Burro chiarificato

Il burro chiarificato è un prodotto che fino a qualche tempo fa era prerogativa esclusiva dei ristoranti, ma oggi si trova anche nei supermercati.

Il burro comune non è composto solo da grassi, ma possiede una percentuale di acqua del 15-18%, e una piccola percentuale di proteine. Questa composizione lo rende inadatto per l'uso ad alta temperatura. Infatti l'acqua in esso contenuta favorisce l'idrolisi degli acidi grassi, che diventano liberi e subiscono trasformazioni che producono sostanze nocive.

Se sottoponete il burro a temperature maggiori del suo punto di fumo (130 gradi), noterete che esso cambia colore, diventando nocciola e poi bruno.
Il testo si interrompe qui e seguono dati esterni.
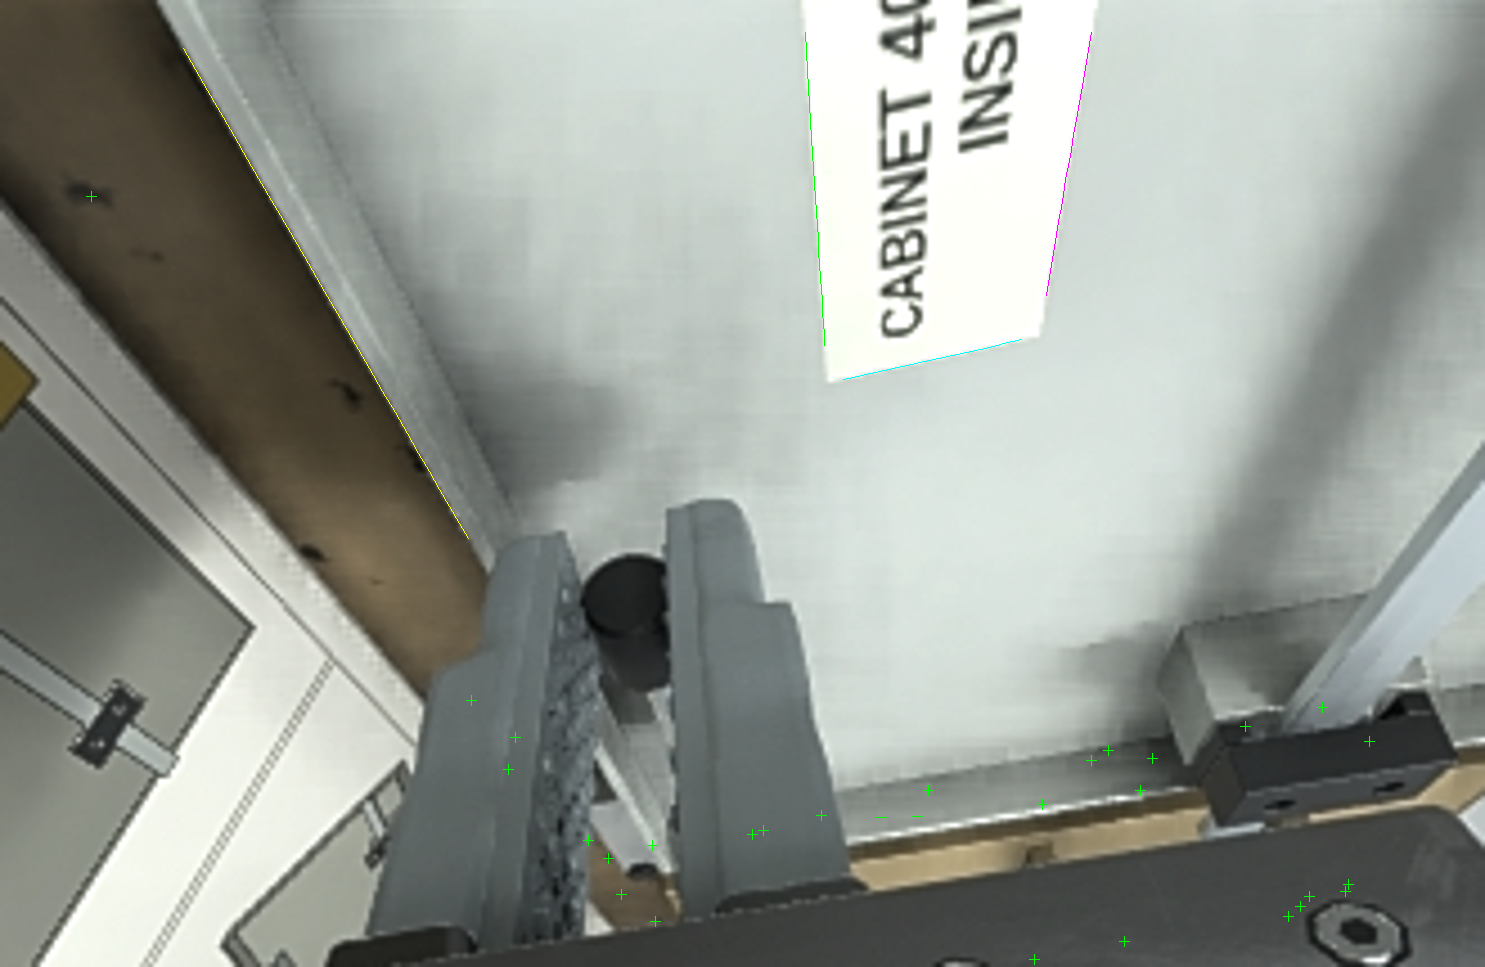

Il burro nocciola è utilizzato in cucina poiché le trasformazioni sugli acidi grassi producono inizialmente sostanze aromatiche gradevoli al palato, ma è bene evitare di usarlo poiché contiene sostanze nocive.
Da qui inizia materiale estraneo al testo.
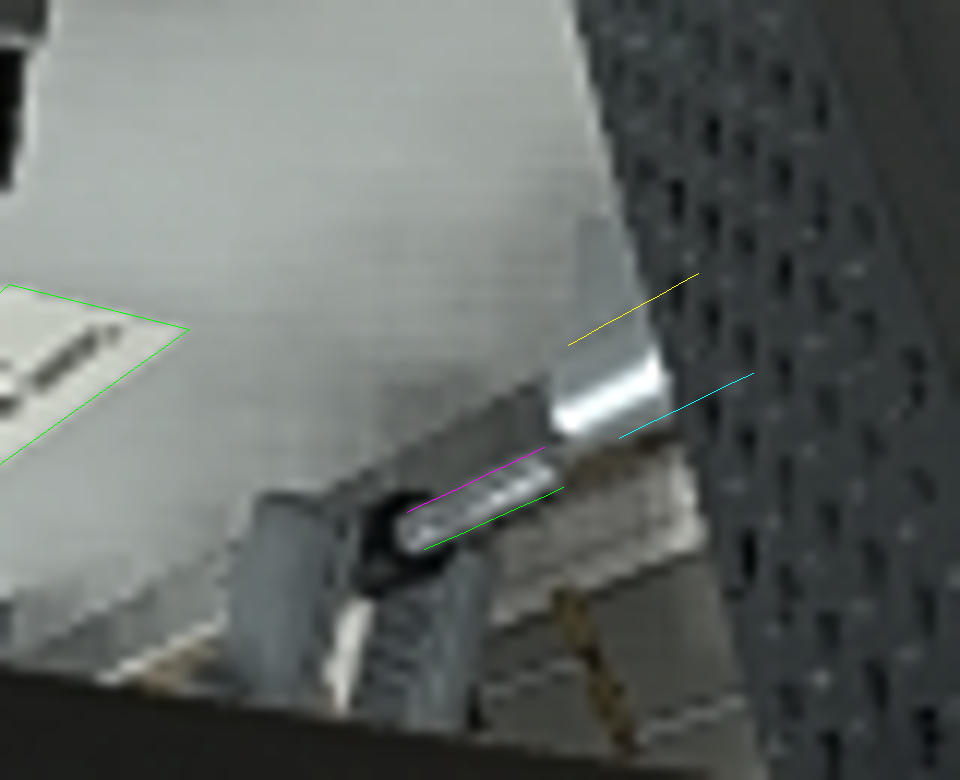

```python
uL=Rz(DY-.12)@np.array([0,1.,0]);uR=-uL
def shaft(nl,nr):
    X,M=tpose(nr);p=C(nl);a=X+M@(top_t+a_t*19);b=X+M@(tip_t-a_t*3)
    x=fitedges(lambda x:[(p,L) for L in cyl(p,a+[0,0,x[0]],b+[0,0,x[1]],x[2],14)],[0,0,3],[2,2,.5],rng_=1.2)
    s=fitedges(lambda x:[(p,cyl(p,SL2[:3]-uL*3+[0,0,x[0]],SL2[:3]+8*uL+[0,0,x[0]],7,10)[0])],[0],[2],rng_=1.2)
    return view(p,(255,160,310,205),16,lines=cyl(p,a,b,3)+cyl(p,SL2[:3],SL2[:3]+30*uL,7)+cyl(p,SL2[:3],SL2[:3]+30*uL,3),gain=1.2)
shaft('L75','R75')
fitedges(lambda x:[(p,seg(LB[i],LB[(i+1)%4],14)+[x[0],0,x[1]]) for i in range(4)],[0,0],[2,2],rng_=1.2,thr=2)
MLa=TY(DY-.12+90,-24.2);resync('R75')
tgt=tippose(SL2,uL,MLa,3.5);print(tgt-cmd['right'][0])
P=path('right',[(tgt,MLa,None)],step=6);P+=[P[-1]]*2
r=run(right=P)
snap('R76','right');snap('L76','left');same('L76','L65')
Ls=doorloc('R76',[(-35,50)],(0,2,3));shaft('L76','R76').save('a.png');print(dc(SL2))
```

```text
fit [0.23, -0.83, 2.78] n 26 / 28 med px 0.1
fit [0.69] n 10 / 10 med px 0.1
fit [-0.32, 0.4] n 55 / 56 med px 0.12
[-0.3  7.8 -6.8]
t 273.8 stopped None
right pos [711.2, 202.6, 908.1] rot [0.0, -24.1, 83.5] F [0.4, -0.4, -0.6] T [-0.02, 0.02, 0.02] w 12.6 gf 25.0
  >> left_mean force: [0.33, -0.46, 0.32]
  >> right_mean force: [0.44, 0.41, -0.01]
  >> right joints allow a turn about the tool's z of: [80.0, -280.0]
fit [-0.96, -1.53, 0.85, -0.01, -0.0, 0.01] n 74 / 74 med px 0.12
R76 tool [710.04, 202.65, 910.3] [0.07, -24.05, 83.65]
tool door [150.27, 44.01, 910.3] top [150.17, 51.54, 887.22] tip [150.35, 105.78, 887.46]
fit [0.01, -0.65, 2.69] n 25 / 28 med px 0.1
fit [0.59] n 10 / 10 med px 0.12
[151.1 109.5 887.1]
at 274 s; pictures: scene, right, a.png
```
Per cucinare con il burro ad alte temperature bisogna usare il burro chiarificato.

Come produrre il burro chiarificato

Il burro chiarificato si produce asportando la maggior parte dell'acqua e della caseina dal burro normale.
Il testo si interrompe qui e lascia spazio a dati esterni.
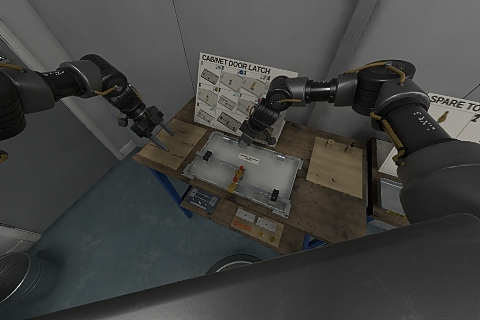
Il burro chiarificato si può trovare in commercio sotto la dicitura di burro concentrato, ma è anche possibile produrlo in casa propria.

Il burro chiarificato ha una quantità di grassi maggiore del burro tradizionale: quasi il 100%, invece dell'86%, dal momento che non contiene acqua.

Burro chiarificato

Per produrre il burro chiarificato basta prendere il burro comune e farlo cuocere a bagnomaria per 15-20 minuti circa.

Si formerà in superficie una massa biancastra composta dalla caseina, che è coagulata con il calore.

A questo punto bisogna filtrare il burro in un canovaccio per eliminare la caseina che si è separata.

Potete conservare il burro chiarificato in frigorifero in un contenitore di vetro. Al momento dell'utilizzo, prelevatene la quantità che vi occorre con un cucchiaio o cucchiaino.

Il burro chiarificato si deve utilizzare in tutte quelle preparazioni dove bisogna friggere con il burro.

 

 

 

Il burro comune andrebbe utilizzato solo a crudo, o in quelle preparazioni dove non si raggiungono temperature superiori a 130 gradi.